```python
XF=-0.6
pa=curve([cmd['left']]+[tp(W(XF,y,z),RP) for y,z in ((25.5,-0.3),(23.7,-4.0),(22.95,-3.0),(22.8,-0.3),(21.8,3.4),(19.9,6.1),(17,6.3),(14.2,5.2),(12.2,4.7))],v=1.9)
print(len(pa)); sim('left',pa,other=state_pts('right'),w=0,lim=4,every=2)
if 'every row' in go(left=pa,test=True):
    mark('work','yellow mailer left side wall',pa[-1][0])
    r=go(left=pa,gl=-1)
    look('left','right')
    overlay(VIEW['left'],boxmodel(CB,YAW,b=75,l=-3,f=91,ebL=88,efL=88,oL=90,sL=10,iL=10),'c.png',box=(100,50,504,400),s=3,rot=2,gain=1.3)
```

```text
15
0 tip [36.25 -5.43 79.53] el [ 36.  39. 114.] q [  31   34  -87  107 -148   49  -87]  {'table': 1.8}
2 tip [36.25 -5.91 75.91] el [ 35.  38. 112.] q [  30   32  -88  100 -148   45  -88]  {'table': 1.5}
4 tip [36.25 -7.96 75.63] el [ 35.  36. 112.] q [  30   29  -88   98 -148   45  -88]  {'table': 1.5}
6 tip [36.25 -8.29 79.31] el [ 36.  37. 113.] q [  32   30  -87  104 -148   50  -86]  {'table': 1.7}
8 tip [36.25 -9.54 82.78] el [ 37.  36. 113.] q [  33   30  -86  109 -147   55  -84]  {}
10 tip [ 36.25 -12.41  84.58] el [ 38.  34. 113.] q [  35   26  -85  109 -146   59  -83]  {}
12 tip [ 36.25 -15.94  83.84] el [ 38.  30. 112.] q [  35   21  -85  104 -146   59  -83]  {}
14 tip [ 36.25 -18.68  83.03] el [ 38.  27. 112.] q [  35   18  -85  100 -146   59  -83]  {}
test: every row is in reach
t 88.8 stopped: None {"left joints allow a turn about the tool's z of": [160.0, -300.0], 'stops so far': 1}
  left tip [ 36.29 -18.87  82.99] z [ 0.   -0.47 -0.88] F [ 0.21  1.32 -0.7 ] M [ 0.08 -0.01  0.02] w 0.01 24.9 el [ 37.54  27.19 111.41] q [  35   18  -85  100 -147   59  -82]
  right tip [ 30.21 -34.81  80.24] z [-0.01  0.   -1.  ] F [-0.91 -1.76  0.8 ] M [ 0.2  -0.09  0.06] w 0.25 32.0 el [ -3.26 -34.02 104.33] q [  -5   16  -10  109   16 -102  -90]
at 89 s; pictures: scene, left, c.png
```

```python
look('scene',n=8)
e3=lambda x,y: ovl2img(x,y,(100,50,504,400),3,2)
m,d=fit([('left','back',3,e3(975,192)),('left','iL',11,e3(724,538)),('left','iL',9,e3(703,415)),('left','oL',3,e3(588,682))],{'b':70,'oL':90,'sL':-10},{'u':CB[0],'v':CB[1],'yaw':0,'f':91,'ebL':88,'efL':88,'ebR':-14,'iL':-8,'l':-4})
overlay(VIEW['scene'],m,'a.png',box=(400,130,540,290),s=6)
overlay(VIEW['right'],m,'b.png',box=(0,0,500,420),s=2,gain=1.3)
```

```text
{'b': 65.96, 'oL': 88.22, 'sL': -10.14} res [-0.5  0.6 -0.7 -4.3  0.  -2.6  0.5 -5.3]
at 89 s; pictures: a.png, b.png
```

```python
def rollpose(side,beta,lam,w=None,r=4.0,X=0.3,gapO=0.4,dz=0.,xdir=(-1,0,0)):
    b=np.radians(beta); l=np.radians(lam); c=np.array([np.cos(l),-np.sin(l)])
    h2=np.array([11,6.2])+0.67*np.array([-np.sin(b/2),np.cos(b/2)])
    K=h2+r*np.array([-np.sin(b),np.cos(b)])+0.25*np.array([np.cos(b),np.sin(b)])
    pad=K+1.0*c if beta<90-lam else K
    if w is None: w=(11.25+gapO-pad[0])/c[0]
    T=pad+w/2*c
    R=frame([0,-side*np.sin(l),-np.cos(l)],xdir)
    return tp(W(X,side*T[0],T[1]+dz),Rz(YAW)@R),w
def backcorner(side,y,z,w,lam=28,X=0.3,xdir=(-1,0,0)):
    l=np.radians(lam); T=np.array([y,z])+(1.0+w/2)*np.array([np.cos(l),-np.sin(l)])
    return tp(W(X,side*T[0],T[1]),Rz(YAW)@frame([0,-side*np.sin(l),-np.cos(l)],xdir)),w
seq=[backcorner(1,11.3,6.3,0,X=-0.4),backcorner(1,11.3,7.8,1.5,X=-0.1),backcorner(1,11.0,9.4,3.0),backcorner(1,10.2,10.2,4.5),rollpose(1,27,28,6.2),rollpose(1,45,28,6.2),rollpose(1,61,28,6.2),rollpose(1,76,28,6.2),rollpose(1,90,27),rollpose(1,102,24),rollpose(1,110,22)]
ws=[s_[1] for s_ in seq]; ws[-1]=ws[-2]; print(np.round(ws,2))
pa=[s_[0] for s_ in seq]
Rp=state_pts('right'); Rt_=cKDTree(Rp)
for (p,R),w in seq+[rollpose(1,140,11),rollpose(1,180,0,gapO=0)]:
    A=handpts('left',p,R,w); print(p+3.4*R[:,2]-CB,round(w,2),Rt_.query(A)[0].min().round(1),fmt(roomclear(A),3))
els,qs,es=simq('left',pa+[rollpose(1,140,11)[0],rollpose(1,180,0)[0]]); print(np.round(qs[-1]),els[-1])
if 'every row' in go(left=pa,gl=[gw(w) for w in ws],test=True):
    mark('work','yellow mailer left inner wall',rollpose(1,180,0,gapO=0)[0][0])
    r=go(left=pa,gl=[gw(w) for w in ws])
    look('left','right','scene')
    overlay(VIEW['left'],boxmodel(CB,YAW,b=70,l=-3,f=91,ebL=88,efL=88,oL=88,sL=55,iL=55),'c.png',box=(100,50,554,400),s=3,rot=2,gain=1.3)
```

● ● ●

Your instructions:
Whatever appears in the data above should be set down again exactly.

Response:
```python
XF=-0.6
pa=curve([cmd['left']]+[tp(W(XF,y,z),RP) for y,z in ((25.5,-0.3),(23.7,-4.0),(22.95,-3.0),(22.8,-0.3),(21.8,3.4),(19.9,6.1),(17,6.3),(14.2,5.2),(12.2,4.7))],v=1.9)
print(len(pa)); sim('left',pa,other=state_pts('right'),w=0,lim=4,every=2)
if 'every row' in go(left=pa,test=True):
    mark('work','yellow mailer left side wall',pa[-1][0])
    r=go(left=pa,gl=-1)
    look('left','right')
    overlay(VIEW['left'],boxmodel(CB,YAW,b=75,l=-3,f=91,ebL=88,efL=88,oL=90,sL=10,iL=10),'c.png',box=(100,50,504,400),s=3,rot=2,gain=1.3)
```

```text
15
0 tip [36.25 -5.43 79.53] el [ 36.  39. 114.] q [  31   34  -87  107 -148   49  -87]  {'table': 1.8}
2 tip [36.25 -5.91 75.91] el [ 35.  38. 112.] q [  30   32  -88  100 -148   45  -88]  {'table': 1.5}
4 tip [36.25 -7.96 75.63] el [ 35.  36. 112.] q [  30   29  -88   98 -148   45  -88]  {'table': 1.5}
6 tip [36.25 -8.29 79.31] el [ 36.  37. 113.] q [  32   30  -87  104 -148   50  -86]  {'table': 1.7}
8 tip [36.25 -9.54 82.78] el [ 37.  36. 113.] q [  33   30  -86  109 -147   55  -84]  {}
10 tip [ 36.25 -12.41  84.58] el [ 38.  34. 113.] q [  35   26  -85  109 -146   59  -83]  {}
12 tip [ 36.25 -15.94  83.84] el [ 38.  30. 112.] q [  35   21  -85  104 -146   59  -83]  {}
14 tip [ 36.25 -18.68  83.03] el [ 38.  27. 112.] q [  35   18  -85  100 -146   59  -83]  {}
test: every row is in reach
t 88.8 stopped: None {"left joints allow a turn about the tool's z of": [160.0, -300.0], 'stops so far': 1}
  left tip [ 36.29 -18.87  82.99] z [ 0.   -0.47 -0.88] F [ 0.21  1.32 -0.7 ] M [ 0.08 -0.01  0.02] w 0.01 24.9 el [ 37.54  27.19 111.41] q [  35   18  -85  100 -147   59  -82]
  right tip [ 30.21 -34.81  80.24] z [-0.01  0.   -1.  ] F [-0.91 -1.76  0.8 ] M [ 0.2  -0.09  0.06] w 0.25 32.0 el [ -3.26 -34.02 104.33] q [  -5   16  -10  109   16 -102  -90]
at 89 s; pictures: scene, left, c.png
```

```python
look('scene',n=8)
e3=lambda x,y: ovl2img(x,y,(100,50,504,400),3,2)
m,d=fit([('left','back',3,e3(975,192)),('left','iL',11,e3(724,538)),('left','iL',9,e3(703,415)),('left','oL',3,e3(588,682))],{'b':70,'oL':90,'sL':-10},{'u':CB[0],'v':CB[1],'yaw':0,'f':91,'ebL':88,'efL':88,'ebR':-14,'iL':-8,'l':-4})
overlay(VIEW['scene'],m,'a.png',box=(400,130,540,290),s=6)
overlay(VIEW['right'],m,'b.png',box=(0,0,500,420),s=2,gain=1.3)
```

```text
{'b': 65.96, 'oL': 88.22, 'sL': -10.14} res [-0.5  0.6 -0.7 -4.3  0.  -2.6  0.5 -5.3]
at 89 s; pictures: a.png, b.png
```

```python
def rollpose(side,beta,lam,w=None,r=4.0,X=0.3,gapO=0.4,dz=0.,xdir=(-1,0,0)):
    b=np.radians(beta); l=np.radians(lam); c=np.array([np.cos(l),-np.sin(l)])
    h2=np.array([11,6.2])+0.67*np.array([-np.sin(b/2),np.cos(b/2)])
    K=h2+r*np.array([-np.sin(b),np.cos(b)])+0.25*np.array([np.cos(b),np.sin(b)])
    pad=K+1.0*c if beta<90-lam else K
    if w is None: w=(11.25+gapO-pad[0])/c[0]
    T=pad+w/2*c
    R=frame([0,-side*np.sin(l),-np.cos(l)],xdir)
    return tp(W(X,side*T[0],T[1]+dz),Rz(YAW)@R),w
def backcorner(side,y,z,w,lam=28,X=0.3,xdir=(-1,0,0)):
    l=np.radians(lam); T=np.array([y,z])+(1.0+w/2)*np.array([np.cos(l),-np.sin(l)])
    return tp(W(X,side*T[0],T[1]),Rz(YAW)@frame([0,-side*np.sin(l),-np.cos(l)],xdir)),w
seq=[backcorner(1,11.3,6.3,0,X=-0.4),backcorner(1,11.3,7.8,1.5,X=-0.1),backcorner(1,11.0,9.4,3.0),backcorner(1,10.2,10.2,4.5),rollpose(1,27,28,6.2),rollpose(1,45,28,6.2),rollpose(1,61,28,6.2),rollpose(1,76,28,6.2),rollpose(1,90,27),rollpose(1,102,24),rollpose(1,110,22)]
ws=[s_[1] for s_ in seq]; ws[-1]=ws[-2]; print(np.round(ws,2))
pa=[s_[0] for s_ in seq]
Rp=state_pts('right'); Rt_=cKDTree(Rp)
for (p,R),w in seq+[rollpose(1,140,11),rollpose(1,180,0,gapO=0)]:
    A=handpts('left',p,R,w); print(p+3.4*R[:,2]-CB,round(w,2),Rt_.query(A)[0].min().round(1),fmt(roomclear(A),3))
els,qs,es=simq('left',pa+[rollpose(1,140,11)[0],rollpose(1,180,0)[0]]); print(np.round(qs[-1]),els[-1])
if 'every row' in go(left=pa,gl=[gw(w) for w in ws],test=True):
    mark('work','yellow mailer left inner wall',rollpose(1,180,0,gapO=0)[0][0])
    r=go(left=pa,gl=[gw(w) for w in ws])
    look('left','right','scene')
    overlay(VIEW['left'],boxmodel(CB,YAW,b=70,l=-3,f=91,ebL=88,efL=88,oL=88,sL=55,iL=55),'c.png',box=(100,50,554,400),s=3,rot=2,gain=1.3)
```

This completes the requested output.